Will trying to work cause me to lose my disability benefits?

Not immediately, and not without protections. SSDI’s Trial Work Period gives you nine months of work attempts at any earnings level without affecting your benefit. After that, earnings above the Substantial Gainful Activity threshold ($1,620/month in 2025) can end benefits, but there is a five-year Extended Period of Eligibility where benefits can restart if you become unable to work again. SSI uses a different calculation: $1 of benefit lost per $2 earned, after a $65 monthly income exclusion. The Ticket to Work program offers free support for return-to-work attempts with protected benefits. Talk to a benefits planner before changing your work situation.

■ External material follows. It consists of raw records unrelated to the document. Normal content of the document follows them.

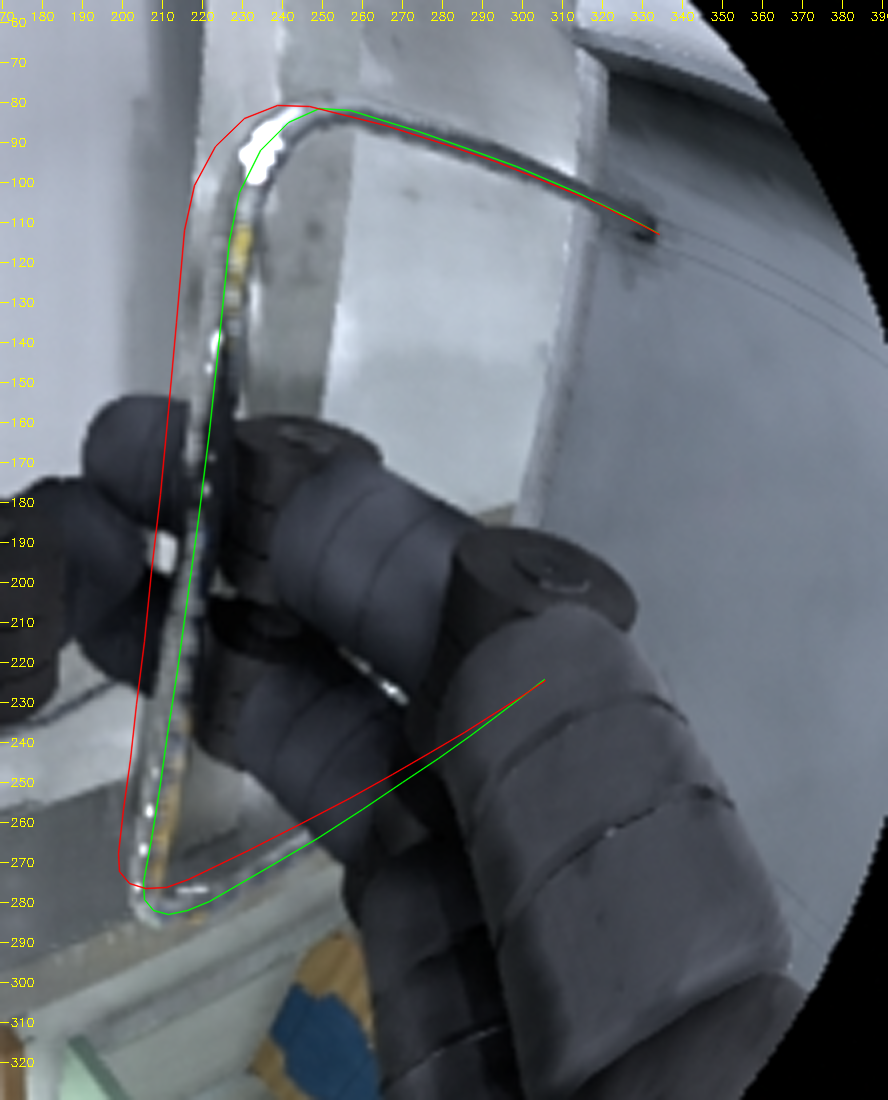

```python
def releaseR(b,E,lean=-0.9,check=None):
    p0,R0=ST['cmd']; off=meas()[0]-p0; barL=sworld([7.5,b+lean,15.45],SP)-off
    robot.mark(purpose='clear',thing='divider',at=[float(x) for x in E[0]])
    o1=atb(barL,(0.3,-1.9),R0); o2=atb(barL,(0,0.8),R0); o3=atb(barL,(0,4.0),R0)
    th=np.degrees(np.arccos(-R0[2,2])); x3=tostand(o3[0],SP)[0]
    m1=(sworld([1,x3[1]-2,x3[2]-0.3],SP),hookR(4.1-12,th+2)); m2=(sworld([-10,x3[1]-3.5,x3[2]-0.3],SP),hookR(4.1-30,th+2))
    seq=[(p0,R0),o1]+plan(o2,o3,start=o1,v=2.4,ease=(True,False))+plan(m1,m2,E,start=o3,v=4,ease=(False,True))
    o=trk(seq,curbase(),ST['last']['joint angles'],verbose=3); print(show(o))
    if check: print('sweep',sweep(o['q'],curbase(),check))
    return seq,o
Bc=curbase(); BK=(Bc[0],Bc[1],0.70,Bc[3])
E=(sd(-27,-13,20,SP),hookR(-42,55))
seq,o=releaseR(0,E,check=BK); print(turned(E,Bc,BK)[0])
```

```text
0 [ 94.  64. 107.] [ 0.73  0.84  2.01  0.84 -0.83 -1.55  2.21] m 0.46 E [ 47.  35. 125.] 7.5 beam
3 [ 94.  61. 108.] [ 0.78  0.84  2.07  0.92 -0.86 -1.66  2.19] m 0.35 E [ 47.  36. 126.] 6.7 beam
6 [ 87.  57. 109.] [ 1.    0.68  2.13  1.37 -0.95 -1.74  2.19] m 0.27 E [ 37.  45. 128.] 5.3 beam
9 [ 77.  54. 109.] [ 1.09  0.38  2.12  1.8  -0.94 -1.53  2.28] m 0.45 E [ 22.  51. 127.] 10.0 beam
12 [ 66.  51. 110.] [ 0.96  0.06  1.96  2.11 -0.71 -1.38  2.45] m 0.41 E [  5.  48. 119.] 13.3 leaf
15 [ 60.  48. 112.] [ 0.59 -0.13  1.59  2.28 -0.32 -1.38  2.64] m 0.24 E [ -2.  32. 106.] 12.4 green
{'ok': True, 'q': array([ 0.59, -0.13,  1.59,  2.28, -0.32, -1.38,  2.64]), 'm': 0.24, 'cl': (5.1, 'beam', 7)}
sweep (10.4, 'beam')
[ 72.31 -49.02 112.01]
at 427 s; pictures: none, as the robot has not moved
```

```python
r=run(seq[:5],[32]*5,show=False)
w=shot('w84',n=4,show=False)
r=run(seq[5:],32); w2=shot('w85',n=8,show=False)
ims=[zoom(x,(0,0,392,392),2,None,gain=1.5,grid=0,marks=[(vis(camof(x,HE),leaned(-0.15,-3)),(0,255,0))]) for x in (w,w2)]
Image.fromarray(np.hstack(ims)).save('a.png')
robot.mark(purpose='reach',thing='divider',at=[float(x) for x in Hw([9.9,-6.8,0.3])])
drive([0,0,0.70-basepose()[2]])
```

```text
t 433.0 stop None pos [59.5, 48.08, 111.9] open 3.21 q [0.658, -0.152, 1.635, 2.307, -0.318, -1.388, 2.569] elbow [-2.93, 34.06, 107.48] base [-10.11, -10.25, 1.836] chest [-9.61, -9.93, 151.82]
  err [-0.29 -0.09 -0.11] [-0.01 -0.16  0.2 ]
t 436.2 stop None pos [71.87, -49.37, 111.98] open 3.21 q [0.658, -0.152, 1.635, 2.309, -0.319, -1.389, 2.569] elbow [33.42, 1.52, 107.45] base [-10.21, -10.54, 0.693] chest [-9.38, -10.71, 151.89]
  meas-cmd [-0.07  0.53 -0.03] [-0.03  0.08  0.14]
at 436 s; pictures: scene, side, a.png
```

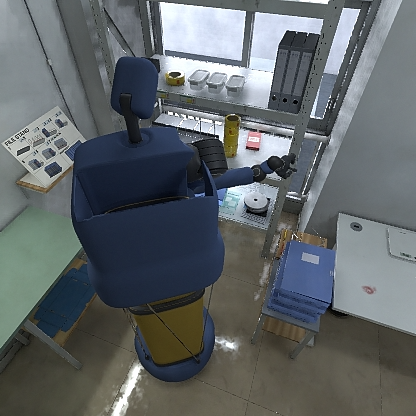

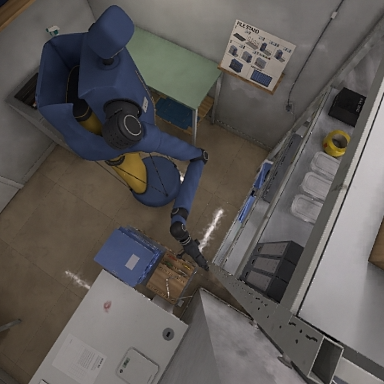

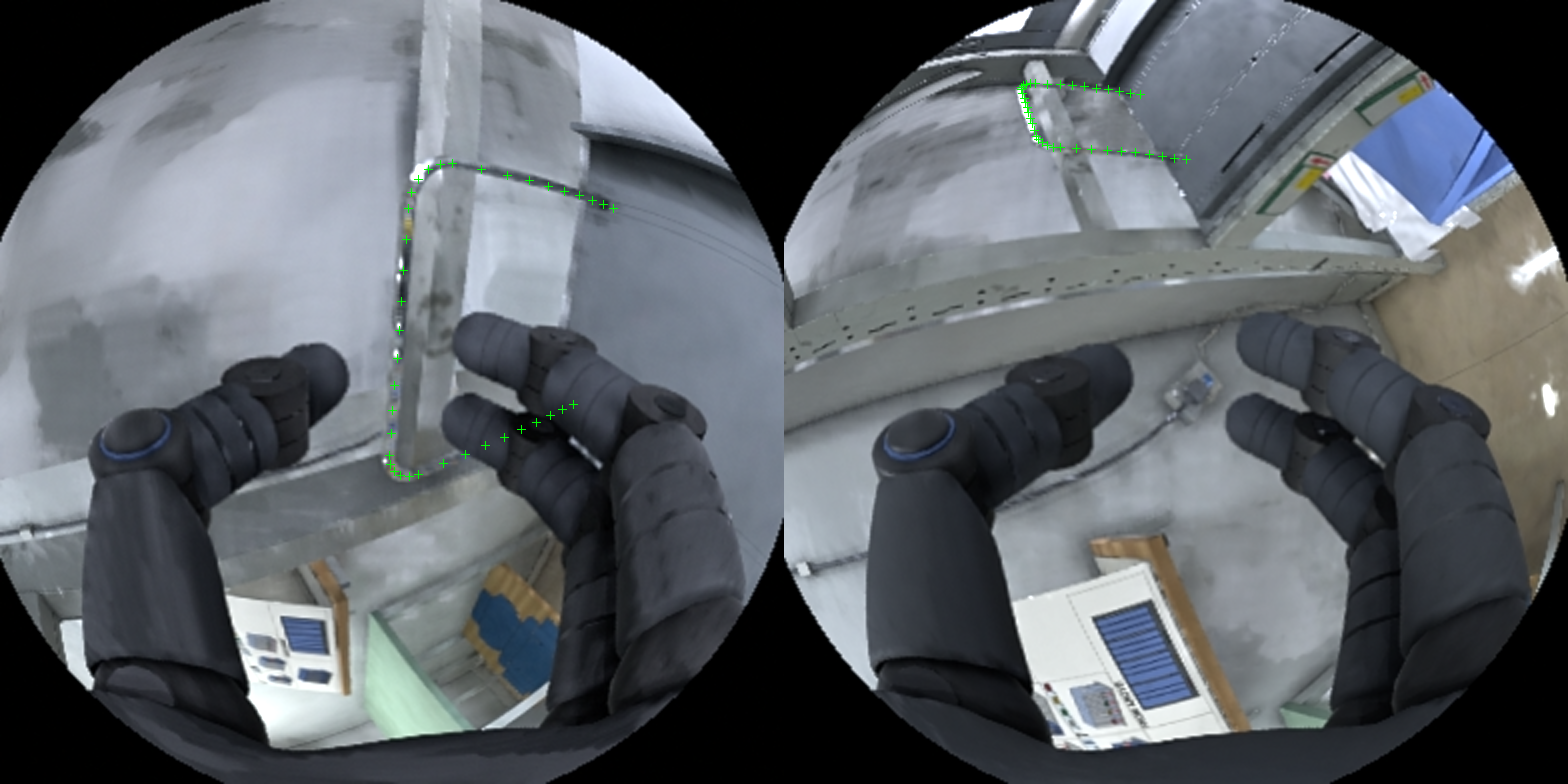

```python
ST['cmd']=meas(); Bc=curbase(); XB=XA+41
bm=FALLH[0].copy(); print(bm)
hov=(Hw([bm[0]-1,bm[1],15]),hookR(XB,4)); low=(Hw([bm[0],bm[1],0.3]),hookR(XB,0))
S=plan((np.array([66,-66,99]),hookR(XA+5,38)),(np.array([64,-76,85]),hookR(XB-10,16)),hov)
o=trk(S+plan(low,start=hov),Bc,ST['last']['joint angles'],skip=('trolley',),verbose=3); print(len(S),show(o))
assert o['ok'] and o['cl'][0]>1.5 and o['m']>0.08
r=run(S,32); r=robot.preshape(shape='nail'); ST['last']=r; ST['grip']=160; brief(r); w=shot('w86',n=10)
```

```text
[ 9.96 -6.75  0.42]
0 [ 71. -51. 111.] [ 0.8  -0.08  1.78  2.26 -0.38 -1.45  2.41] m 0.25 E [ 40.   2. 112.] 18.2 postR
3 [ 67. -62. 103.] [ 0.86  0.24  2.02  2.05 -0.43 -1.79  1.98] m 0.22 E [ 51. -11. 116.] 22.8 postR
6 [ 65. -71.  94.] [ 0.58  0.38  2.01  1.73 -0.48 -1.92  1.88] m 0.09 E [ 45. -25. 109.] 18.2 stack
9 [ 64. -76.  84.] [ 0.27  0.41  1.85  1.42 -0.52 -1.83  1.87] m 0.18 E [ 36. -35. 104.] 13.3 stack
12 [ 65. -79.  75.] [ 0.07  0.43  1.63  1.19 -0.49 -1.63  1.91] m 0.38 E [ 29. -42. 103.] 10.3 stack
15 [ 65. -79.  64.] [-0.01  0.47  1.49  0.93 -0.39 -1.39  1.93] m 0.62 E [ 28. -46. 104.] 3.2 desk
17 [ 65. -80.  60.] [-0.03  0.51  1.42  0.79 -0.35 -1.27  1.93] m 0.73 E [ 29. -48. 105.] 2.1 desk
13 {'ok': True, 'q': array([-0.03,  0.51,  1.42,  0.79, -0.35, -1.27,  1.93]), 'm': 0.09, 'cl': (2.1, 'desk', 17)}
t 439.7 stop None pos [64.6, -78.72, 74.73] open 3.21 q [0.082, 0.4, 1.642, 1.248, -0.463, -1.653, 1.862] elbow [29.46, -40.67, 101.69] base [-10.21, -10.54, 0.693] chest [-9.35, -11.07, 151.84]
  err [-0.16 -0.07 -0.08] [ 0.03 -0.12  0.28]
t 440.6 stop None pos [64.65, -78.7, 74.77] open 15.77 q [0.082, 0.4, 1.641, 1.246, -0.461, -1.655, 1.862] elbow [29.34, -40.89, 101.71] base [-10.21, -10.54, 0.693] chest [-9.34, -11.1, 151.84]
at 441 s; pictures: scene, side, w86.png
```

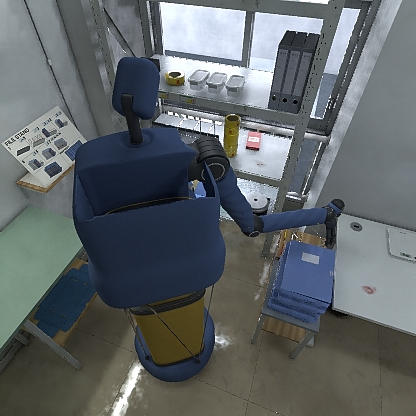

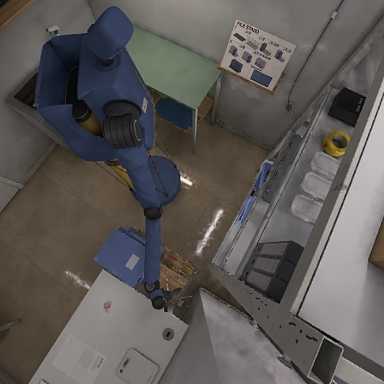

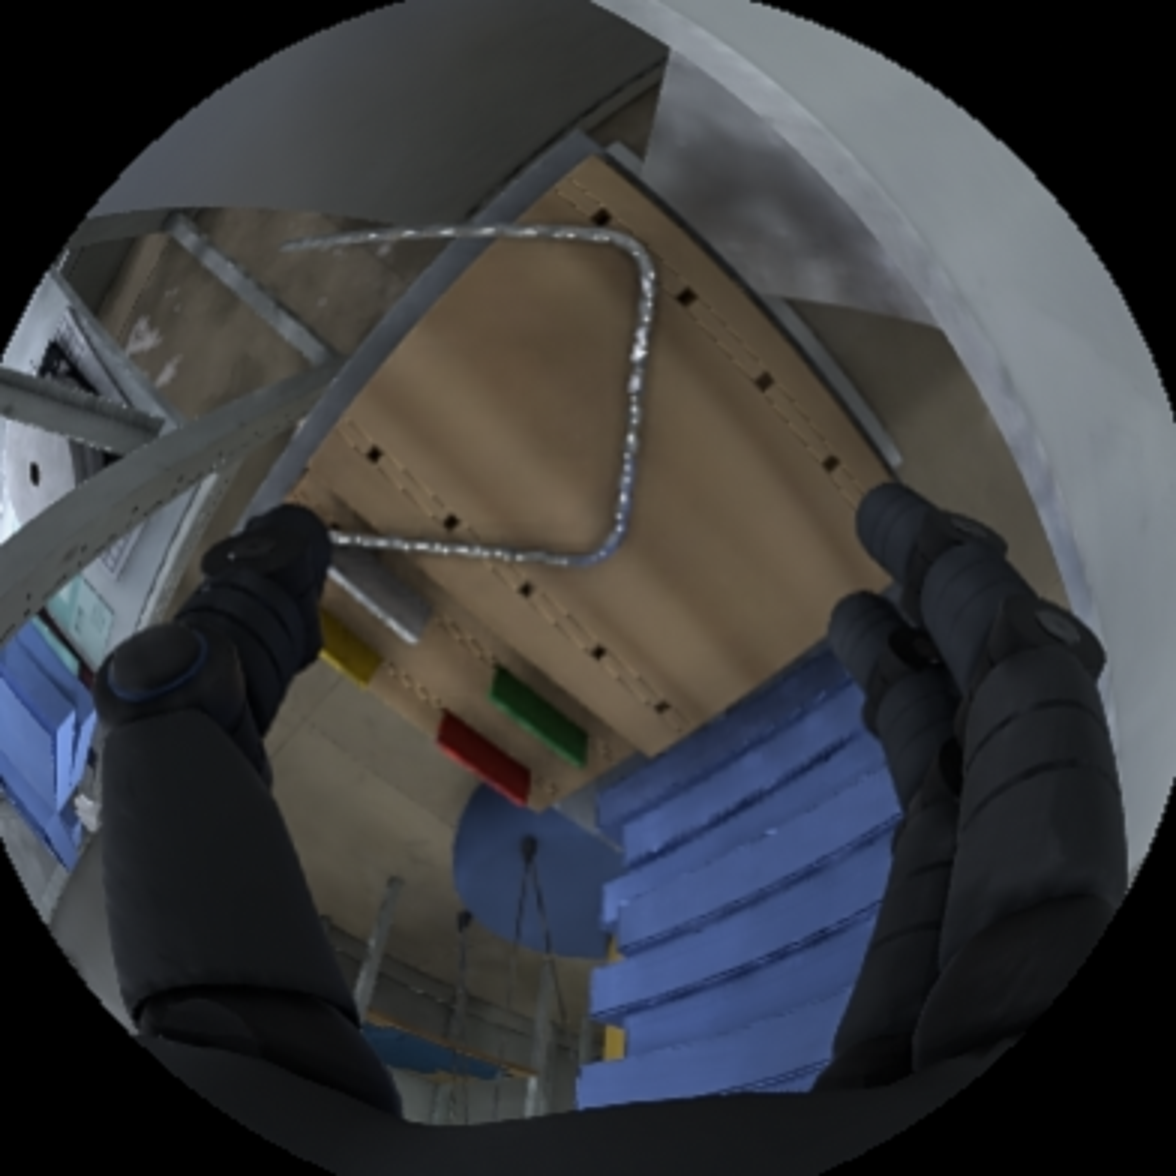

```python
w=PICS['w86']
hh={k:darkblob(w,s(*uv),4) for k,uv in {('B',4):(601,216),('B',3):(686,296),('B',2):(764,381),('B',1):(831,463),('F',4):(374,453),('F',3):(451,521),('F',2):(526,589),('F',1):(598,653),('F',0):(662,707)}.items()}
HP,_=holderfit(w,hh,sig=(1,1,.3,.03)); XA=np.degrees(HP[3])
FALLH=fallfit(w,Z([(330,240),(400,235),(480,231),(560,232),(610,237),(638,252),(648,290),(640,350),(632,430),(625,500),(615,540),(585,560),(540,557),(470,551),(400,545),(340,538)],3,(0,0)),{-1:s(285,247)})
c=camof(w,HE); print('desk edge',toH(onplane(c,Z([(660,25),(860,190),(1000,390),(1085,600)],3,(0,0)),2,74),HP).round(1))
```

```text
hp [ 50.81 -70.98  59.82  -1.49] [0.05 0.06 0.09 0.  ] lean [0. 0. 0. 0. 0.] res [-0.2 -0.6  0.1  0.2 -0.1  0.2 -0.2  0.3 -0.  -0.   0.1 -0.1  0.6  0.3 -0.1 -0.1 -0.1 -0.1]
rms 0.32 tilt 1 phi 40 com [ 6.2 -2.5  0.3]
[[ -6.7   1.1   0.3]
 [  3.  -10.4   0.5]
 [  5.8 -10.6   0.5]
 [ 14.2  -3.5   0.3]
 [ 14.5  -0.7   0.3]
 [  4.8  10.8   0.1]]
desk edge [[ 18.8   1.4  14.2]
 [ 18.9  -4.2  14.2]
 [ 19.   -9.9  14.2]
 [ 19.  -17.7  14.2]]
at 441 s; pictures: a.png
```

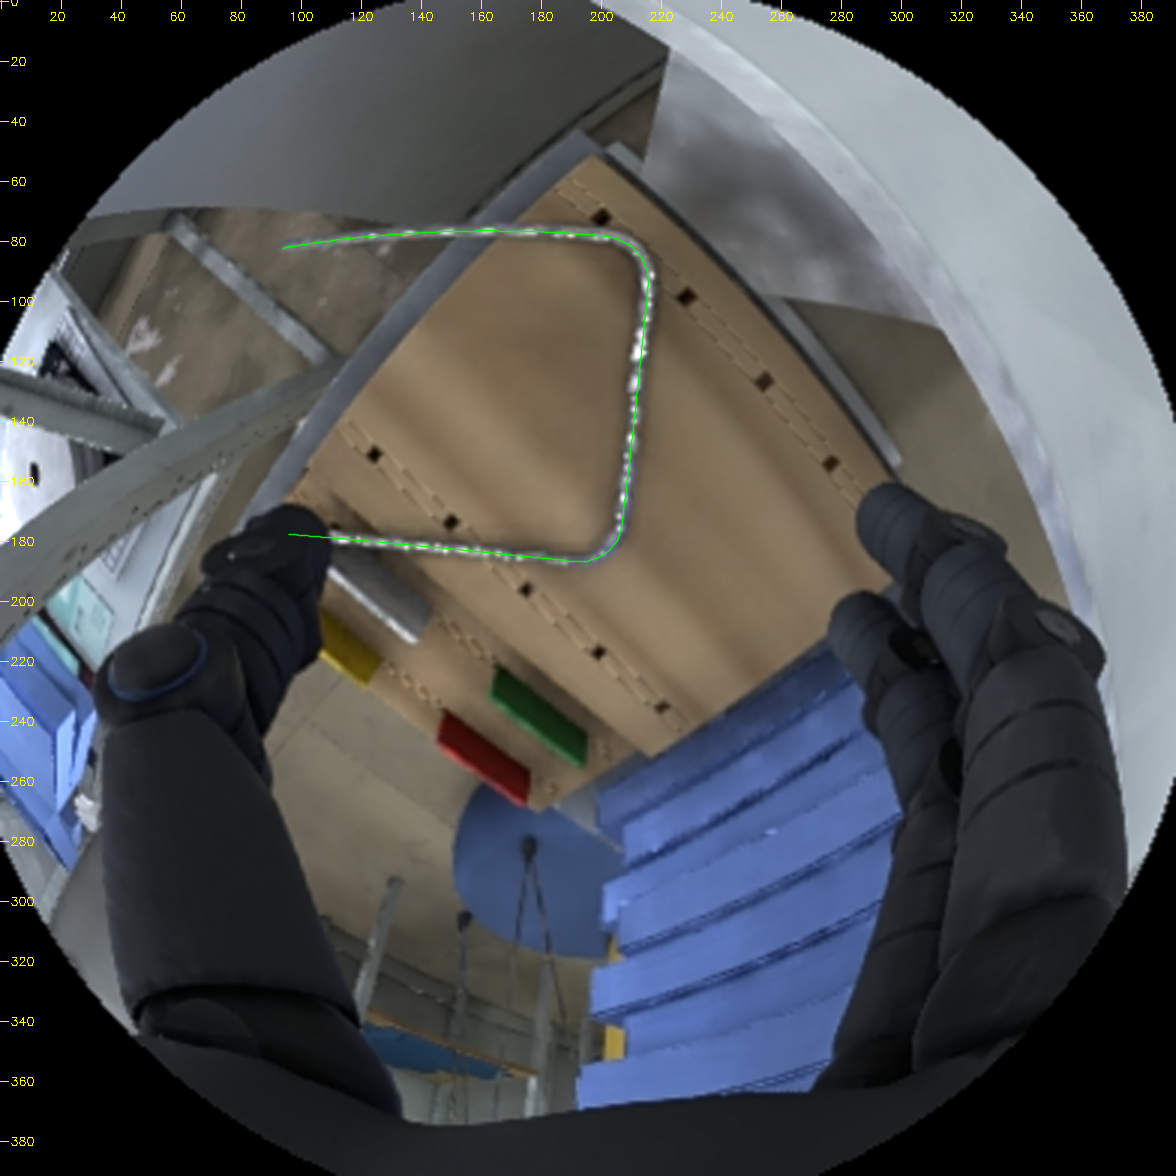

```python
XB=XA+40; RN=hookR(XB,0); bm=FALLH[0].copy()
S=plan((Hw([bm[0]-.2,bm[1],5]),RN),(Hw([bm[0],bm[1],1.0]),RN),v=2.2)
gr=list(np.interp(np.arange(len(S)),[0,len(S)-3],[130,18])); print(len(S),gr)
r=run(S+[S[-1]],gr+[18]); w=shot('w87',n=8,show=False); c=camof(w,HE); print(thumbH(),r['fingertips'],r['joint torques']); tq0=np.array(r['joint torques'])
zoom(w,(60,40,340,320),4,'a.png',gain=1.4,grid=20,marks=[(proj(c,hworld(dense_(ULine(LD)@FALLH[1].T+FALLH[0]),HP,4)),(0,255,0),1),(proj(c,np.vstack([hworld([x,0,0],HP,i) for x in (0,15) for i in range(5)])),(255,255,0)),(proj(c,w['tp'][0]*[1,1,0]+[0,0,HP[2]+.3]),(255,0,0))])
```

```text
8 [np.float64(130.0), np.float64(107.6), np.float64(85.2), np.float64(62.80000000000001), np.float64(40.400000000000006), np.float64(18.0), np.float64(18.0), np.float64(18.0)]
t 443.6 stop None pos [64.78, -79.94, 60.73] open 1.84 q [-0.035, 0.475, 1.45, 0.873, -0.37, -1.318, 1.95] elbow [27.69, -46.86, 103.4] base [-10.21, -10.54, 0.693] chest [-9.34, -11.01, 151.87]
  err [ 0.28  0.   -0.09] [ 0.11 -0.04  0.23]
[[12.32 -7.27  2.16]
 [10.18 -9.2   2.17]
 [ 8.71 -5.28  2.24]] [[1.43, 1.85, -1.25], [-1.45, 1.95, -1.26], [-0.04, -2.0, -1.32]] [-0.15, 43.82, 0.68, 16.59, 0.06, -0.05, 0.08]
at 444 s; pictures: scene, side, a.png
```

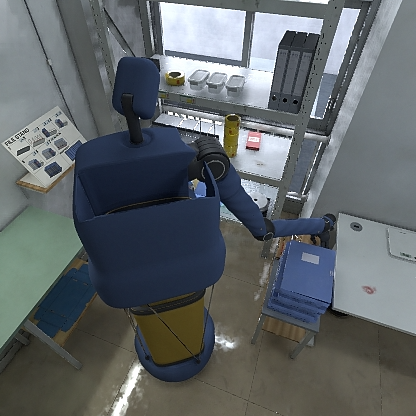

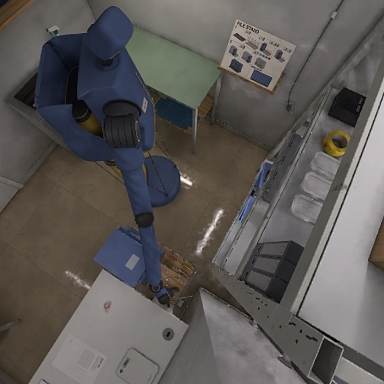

How does Medicaid work if I am on SSDI?

SSDI is paired with Medicare, not Medicaid, after a 24-month waiting period from your SSDI entitlement date. During that 24-month gap, you may qualify for Medicaid based on your income, which is usually low enough on SSDI alone. After you are on Medicare, you may still qualify for Medicaid as a ‘dual eligible’ if your income is low enough. Dual eligibles get the most comprehensive coverage in the U.S. health system. Apply for Medicaid through your state portal regardless of whether you think you qualify; the rules are detailed and a benefits counselor can usually identify eligibility you missed.

Final Thoughts

My aunt Marie’s budget works because she has been at this for seven years and has every program stacked. The numbers are tight, the system is unforgiving of mistakes, and one broken appliance can throw the whole thing off. But the budget works, month after month. She has built a small ABLE balance, she has stable housing, her healthcare needs are covered, and she has $40-$50 a month going into savings.

If you are new to disability income, give yourself two years to get to where Marie is. The first year is mostly paperwork and waitlists. The second year is when the system starts to feel manageable. The most important phone number you will get in the process is your local Aging and Disability Resource Center, which you can find at ADRC.gov. Their benefits counselors are free, and they know what is available in your state better than any blog ever will.